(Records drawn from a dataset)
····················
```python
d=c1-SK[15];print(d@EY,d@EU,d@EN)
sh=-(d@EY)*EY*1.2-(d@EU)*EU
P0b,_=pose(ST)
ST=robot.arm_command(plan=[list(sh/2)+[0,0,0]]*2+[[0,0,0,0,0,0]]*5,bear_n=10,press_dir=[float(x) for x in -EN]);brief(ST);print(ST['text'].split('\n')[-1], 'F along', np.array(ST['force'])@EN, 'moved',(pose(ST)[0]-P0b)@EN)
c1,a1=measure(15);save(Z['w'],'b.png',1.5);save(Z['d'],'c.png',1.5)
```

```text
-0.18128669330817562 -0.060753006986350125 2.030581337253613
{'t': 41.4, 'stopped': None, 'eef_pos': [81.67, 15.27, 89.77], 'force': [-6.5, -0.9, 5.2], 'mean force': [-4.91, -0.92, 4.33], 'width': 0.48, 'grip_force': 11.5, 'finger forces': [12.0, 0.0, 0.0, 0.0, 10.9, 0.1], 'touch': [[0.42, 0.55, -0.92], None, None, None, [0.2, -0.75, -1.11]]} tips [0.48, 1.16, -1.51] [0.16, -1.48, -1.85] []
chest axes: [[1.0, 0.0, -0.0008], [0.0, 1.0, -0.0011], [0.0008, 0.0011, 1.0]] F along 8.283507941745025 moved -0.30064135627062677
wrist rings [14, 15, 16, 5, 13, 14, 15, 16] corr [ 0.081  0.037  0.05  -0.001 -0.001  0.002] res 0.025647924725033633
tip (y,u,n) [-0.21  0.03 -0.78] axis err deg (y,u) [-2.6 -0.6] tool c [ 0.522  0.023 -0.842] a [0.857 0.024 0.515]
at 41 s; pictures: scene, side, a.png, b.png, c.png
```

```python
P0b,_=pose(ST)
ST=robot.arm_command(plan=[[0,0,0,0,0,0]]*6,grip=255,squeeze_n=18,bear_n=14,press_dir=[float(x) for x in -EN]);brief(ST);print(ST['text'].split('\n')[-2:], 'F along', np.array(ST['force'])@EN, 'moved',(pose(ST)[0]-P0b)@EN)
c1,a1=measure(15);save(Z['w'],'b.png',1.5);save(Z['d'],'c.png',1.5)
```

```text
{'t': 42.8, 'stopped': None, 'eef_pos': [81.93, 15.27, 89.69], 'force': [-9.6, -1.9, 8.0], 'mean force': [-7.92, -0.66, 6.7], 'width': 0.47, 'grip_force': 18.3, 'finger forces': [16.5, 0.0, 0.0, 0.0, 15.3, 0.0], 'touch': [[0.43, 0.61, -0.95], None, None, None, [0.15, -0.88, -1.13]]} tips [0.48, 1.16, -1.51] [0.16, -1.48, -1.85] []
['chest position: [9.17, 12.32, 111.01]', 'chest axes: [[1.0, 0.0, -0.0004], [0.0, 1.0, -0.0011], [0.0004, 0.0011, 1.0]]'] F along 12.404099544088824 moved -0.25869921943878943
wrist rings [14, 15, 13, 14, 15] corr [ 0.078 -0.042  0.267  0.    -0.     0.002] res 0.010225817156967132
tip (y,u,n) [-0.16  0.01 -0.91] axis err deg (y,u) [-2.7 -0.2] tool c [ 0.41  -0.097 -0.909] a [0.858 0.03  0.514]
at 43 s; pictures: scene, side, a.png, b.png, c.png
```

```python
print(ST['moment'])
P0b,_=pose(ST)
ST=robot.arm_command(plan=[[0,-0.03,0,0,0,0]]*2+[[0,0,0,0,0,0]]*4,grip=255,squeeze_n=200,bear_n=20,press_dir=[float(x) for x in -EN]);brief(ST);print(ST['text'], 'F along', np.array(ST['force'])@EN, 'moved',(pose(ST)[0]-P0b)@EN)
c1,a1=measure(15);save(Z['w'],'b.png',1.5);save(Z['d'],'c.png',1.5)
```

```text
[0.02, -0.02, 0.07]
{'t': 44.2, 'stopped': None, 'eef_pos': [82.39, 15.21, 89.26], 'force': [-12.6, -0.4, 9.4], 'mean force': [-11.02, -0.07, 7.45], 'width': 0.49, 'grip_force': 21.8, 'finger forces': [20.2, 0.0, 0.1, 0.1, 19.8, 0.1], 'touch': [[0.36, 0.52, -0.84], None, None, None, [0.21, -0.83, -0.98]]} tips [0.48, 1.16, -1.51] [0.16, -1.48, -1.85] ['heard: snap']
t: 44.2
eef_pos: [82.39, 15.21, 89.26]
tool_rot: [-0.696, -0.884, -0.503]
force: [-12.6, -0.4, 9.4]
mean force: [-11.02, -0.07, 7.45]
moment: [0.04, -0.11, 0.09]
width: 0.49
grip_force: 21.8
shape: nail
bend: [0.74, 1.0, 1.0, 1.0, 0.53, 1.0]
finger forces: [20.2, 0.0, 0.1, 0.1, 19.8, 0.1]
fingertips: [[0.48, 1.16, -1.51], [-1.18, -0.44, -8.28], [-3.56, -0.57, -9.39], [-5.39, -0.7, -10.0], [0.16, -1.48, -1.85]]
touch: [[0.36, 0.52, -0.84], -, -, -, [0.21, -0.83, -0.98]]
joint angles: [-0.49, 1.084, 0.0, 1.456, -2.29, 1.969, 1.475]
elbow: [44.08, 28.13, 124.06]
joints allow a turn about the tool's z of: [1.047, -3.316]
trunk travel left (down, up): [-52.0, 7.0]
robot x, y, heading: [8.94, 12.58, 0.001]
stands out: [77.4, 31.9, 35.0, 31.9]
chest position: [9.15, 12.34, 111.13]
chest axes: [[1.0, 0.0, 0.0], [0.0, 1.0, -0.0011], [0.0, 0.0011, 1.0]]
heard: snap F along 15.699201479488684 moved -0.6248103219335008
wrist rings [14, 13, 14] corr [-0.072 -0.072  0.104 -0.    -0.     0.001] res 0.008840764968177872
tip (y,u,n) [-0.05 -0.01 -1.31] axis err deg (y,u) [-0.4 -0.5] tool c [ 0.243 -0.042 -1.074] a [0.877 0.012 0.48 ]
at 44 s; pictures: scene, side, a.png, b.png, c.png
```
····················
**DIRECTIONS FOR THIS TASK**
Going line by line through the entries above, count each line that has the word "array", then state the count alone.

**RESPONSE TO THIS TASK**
3